阿佐ヶ谷の自然派ワインバー『スーパーサブ』。料理全品500円均一でも利益を出す超ワンオペ術
「食材の共通化」と「ネーミング」の妙。500円均一でも利益を出す工夫
500円均一を実現する最大のポイントは、徹底した「食材の共通化」だ。一つの食材をマリネ、煮込み、炒め物と姿を変えて複数のメニューに展開することで、仕入れの無駄を省き原価率をコントロールしている。一方で、メニューが単調にならないよう、一品一品に趣向を凝らすことも忘れない。例えば「らっきょうチーズ白和えと生ハム」は、刻んだらっきょうとクリームチーズ、豆腐を合わせた一品。塩気のある生ハムとの相乗効果で酒が進む。また、タルタルソースに加える生七味や、「茹でたタン」に添える紅生姜味噌など、自家製の調味料を駆使して付加価値を高め、魅力的なメニューに仕上げている。

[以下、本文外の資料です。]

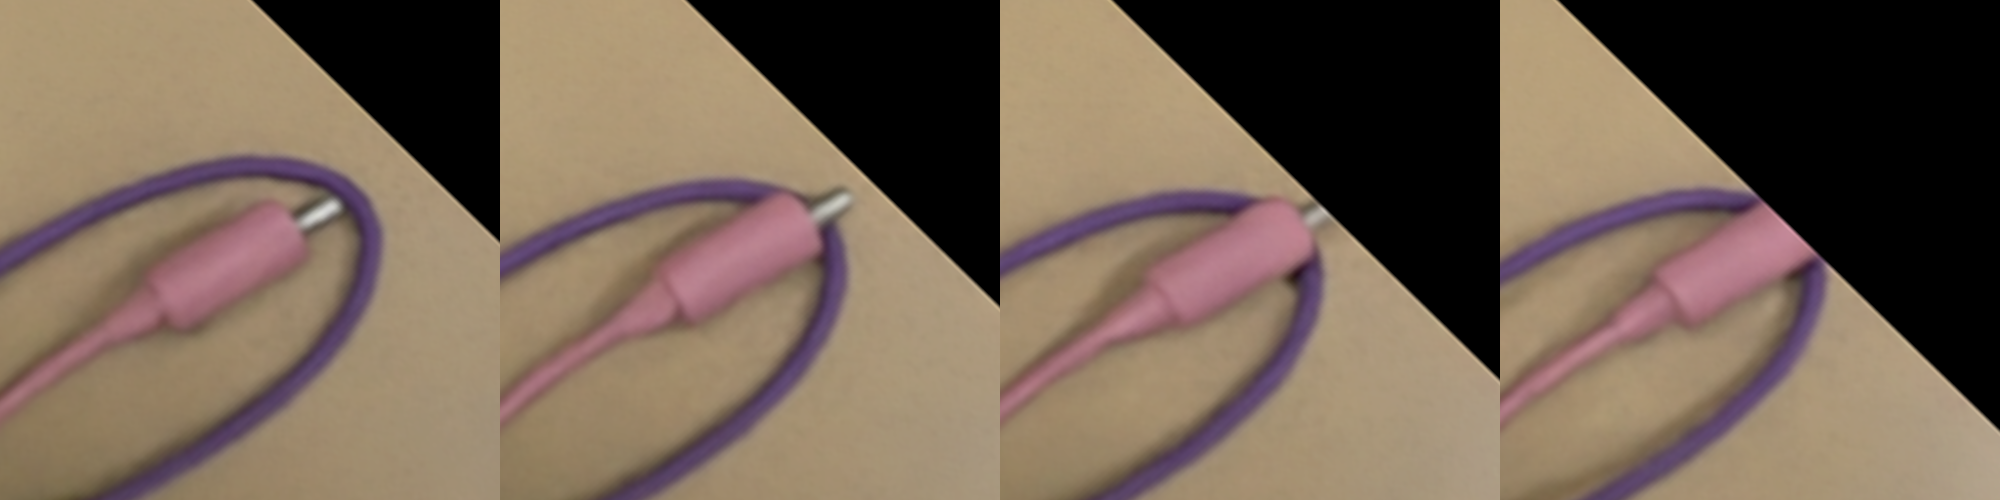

「いろいろな調味料を自家製にすることで付加価値が生まれますし、スピード勝負のワンオペ調理でも、一手間かけた一品を提供しやすい。また、ワインとのより良いマリアージュも生み出してくれるんです」
料理のネーミングも、売上を最大化するための重要な仕掛けだ。「えっぐいアヒージョ(卵のアヒージョ)」や、豚バラ軟骨とマッシュポテトを合わせた「ある意味肉じゃが」など、メニュー表を見たお客が「これ何?」と会話を弾ませ、思わず追加注文したくなる名を冠している。単価が安い分、一品でも多く注文してもらうための工夫だ。また、提供までに時間を要するだし巻き卵はあえて「時間のかかるだし巻き卵」と名付け、オーダー時の説明の手間が省けるようにしている。
営業中は基本的に「温め直す」「盛りつける」といった作業だけで済むものに絞り、ワンオペでも素早く提供できるオペレーションを構築。「食材の共通化」に加え、原価率は30%以下を基本に料理によって高低差をつけ、トータルで利益を確保する。

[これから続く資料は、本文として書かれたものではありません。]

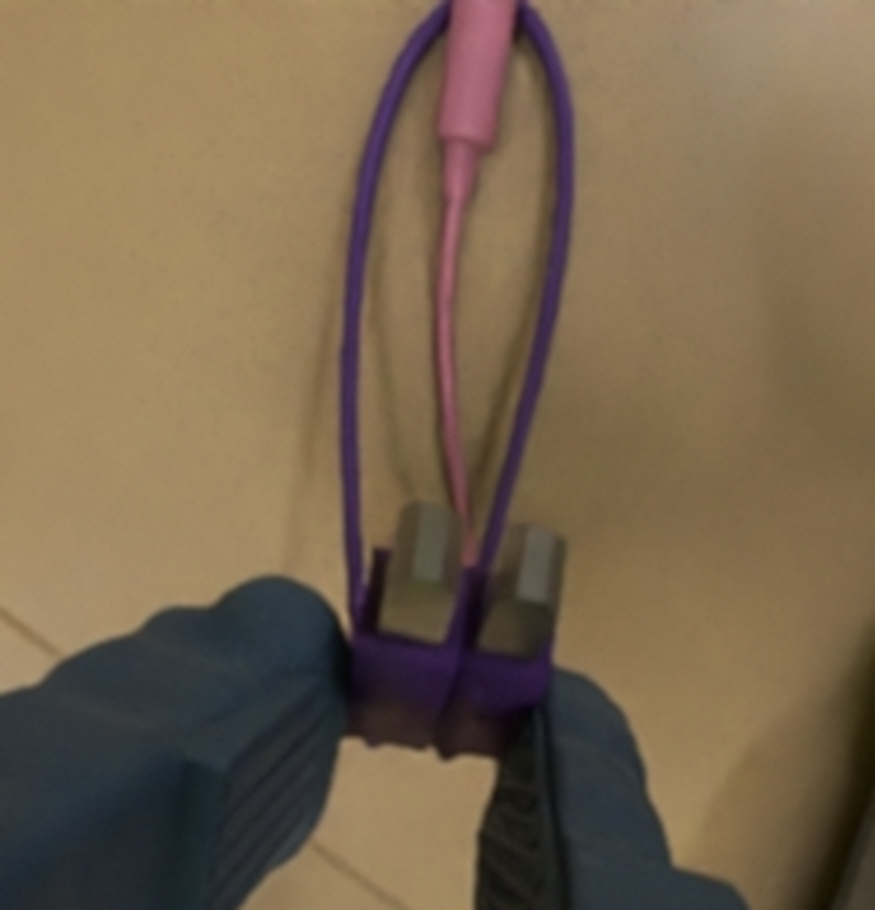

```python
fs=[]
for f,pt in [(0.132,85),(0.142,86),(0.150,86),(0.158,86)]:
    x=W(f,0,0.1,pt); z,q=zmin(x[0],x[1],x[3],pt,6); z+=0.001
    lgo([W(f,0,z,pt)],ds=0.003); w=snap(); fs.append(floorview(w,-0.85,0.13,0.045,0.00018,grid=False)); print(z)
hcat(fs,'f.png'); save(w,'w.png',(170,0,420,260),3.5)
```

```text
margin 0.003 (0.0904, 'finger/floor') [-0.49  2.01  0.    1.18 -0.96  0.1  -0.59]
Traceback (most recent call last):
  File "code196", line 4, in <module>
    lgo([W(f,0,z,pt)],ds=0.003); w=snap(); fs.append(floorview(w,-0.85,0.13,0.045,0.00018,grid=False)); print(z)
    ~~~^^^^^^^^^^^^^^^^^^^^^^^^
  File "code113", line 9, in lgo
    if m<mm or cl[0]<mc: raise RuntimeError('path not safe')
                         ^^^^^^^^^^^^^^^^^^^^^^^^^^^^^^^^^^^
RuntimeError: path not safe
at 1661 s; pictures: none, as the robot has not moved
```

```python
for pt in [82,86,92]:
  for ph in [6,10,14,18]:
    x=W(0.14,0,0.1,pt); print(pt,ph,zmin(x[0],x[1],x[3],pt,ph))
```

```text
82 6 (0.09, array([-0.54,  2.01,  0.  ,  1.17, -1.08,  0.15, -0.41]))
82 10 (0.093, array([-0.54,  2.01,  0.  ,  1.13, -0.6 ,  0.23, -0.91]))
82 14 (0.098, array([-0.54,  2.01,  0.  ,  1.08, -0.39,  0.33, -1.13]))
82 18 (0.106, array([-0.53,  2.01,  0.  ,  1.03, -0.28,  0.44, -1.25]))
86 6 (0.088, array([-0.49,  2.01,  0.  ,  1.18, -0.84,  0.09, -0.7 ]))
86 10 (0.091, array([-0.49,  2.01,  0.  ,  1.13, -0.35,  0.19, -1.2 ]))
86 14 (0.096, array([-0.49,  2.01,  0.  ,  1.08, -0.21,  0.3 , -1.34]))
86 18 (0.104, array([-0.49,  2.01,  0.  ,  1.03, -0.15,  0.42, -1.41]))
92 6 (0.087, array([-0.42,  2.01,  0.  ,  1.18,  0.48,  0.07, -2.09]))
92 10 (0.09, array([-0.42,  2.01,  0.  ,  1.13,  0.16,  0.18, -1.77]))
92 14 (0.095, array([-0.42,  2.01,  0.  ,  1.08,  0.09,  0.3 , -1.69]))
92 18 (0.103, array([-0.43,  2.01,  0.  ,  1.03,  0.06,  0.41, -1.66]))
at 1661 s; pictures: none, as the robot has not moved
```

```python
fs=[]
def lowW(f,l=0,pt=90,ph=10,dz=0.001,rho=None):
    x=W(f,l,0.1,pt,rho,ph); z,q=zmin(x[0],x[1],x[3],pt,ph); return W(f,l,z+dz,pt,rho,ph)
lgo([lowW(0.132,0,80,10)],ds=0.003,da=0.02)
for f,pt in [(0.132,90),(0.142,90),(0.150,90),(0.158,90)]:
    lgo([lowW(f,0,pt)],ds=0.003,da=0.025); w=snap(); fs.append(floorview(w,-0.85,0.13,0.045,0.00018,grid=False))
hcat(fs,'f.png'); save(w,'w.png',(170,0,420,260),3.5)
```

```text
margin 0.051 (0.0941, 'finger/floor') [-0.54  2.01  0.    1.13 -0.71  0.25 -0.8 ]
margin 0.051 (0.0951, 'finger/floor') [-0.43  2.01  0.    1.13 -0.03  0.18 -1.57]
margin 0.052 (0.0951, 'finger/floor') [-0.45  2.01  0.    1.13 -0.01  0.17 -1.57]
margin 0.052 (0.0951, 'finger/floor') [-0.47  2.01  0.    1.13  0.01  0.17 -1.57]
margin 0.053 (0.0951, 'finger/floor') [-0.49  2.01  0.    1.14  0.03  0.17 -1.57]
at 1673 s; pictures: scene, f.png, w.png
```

「タンの茹で汁をカレーに活用したり、自家製のレモンサワー用に漬け込んだ後のレモンをクリームチーズに混ぜてお通しにしたりして、食材を使い切ることでロスはほぼゼロにしています。料理の単価が安い分、ロスは極力減らしたいですから」
自然派ワインをはじめ、アルコールメニューも充実
料理とともに店の看板となっている自然派ワインは、15〜20種類と豊富なラインナップをグラス1杯800〜1,500円で提供する。昨今はワインの仕入れ値も上がり続けているが、「大衆的なワインスタンドとして、この価格帯はキープしておきたい」と安藤氏。銘柄を厳選し、1杯分をきちんと計量するなどして価格を維持している。

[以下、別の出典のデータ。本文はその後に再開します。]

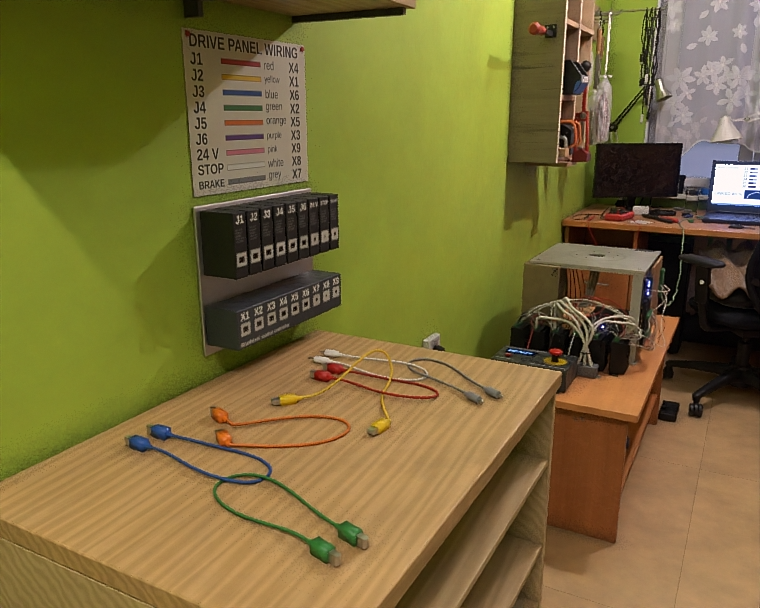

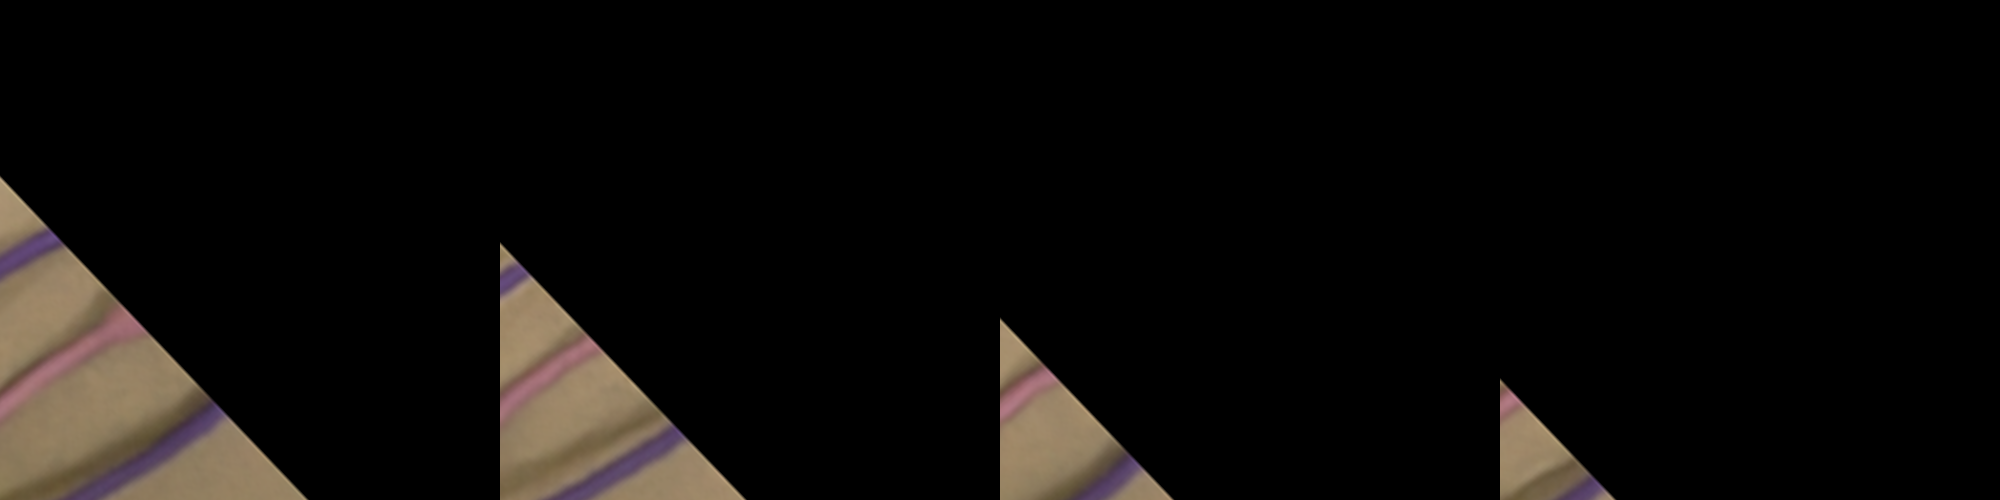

「気分のサングリア」(800円)は漬け込むフルーツはもちろん、ベースになるワインも文字通り安藤氏の気分次第で変化する。作ったその日から飲めるよう、フルーツはミキサーにかけてスムージーのように仕立てるのが安藤流。その他のアルコールも自家製のサワー、ビール、焼酎、ジン、ウイスキーなどが一通りそろう。